More Tales from UpCreek — Property Values
I was chatting it up with some of my UpCreek neighbors the other day and we got to arguing whether living Up River was the same as Up Scale. Bayou Bill was making the point that any riverfront property was upscale, no two ways about it. Course, Bayou was undercutting his argument by standing on what was left of his dryrotted, slicker-as-snot porch in front of his 1973 single wide with the lower one third vinyl green with mold or algae or moss or all three. “Up scale,” Little Jimmy was saying, making his point with his second Milwaukee’s Best can, “might not be a description the realtors would come up with on the sales brochure.”

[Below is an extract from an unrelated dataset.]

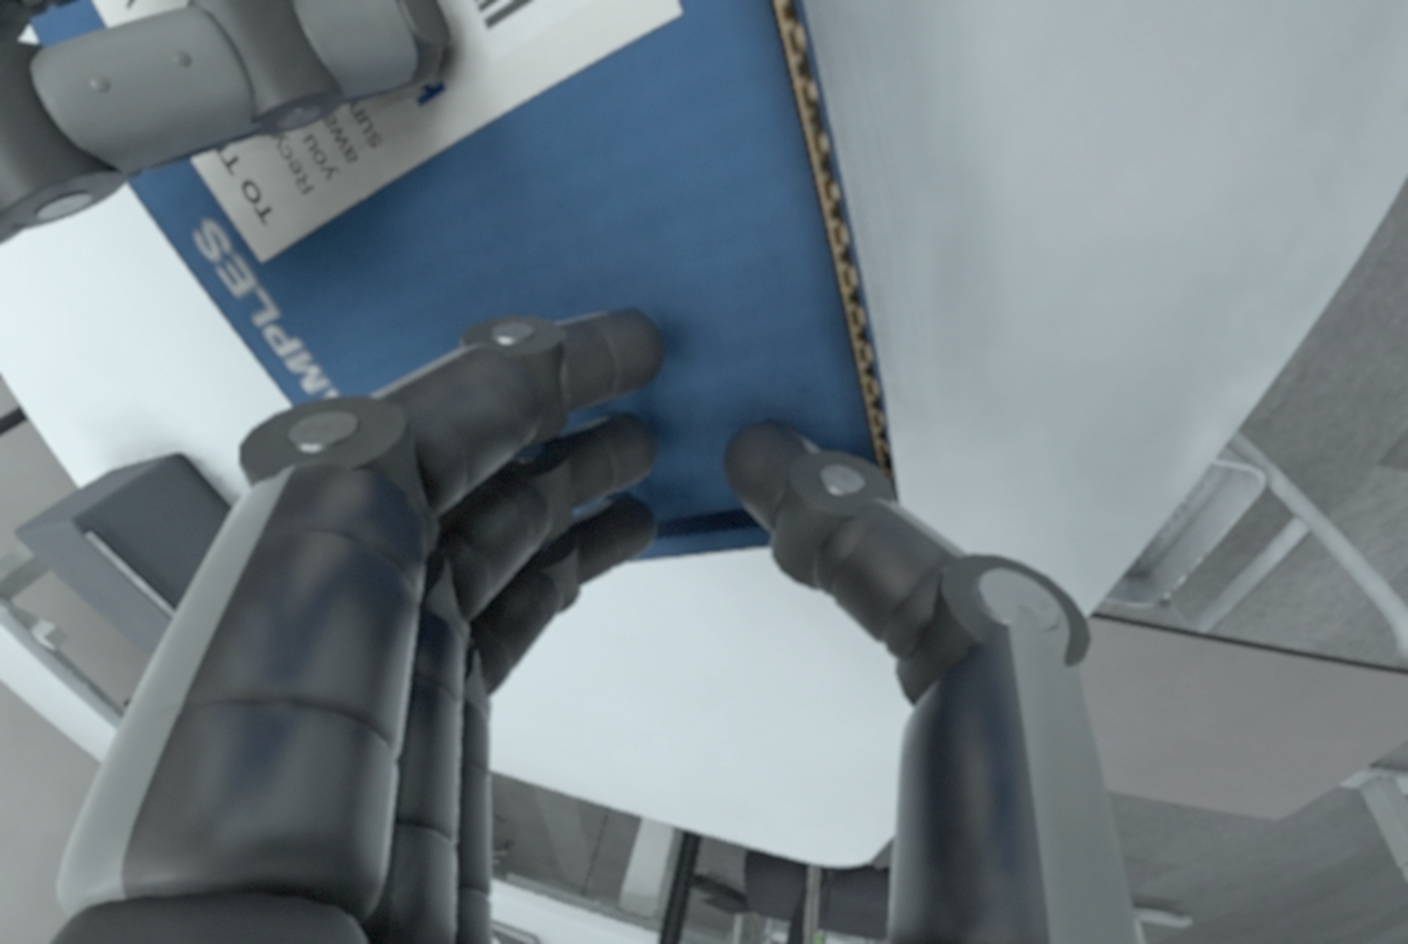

Bayou crumpled his own can and snorted, “What are you talking about, Jimbo? I wouldn’t sell this riverfront paradise for any price under a million.” The boyz talk like this, sort of like their Lottery Dreams, something to fill the conversation between ball games and Wheel of Fortune. Harmless enough, I guess, but not exactly uplifting or educational. Maybe we all live in our fantasy worlds … and that’s okay with me so long as they’re upbeat even if it isn’t a synonym for upscale. Us river folk — at least us up river folk — can use all the optimism we can muster. It’s dark back here, it rains an extra inch every inland mile and there’s no jobs left anywhere near for us moss-backed old timers. If the Oso slide had closed us off from downriver civilization during winter, our suicide and alcohol rates would have been alarming. As it was, illegal fishing and some minor deer poaching kept us occupied while the State was preoccupied with re-opening the highway.
Course now that the road to Arlington and Gomorrah is passable once more, Bayou figures his real estate values are soaring to stratospheric heights. Life is good, the river isn’t flooding and the boyz are getting richer drinking cheap canned beer. It’s a fool’s paradise all right. That, or a drunkard’s dream.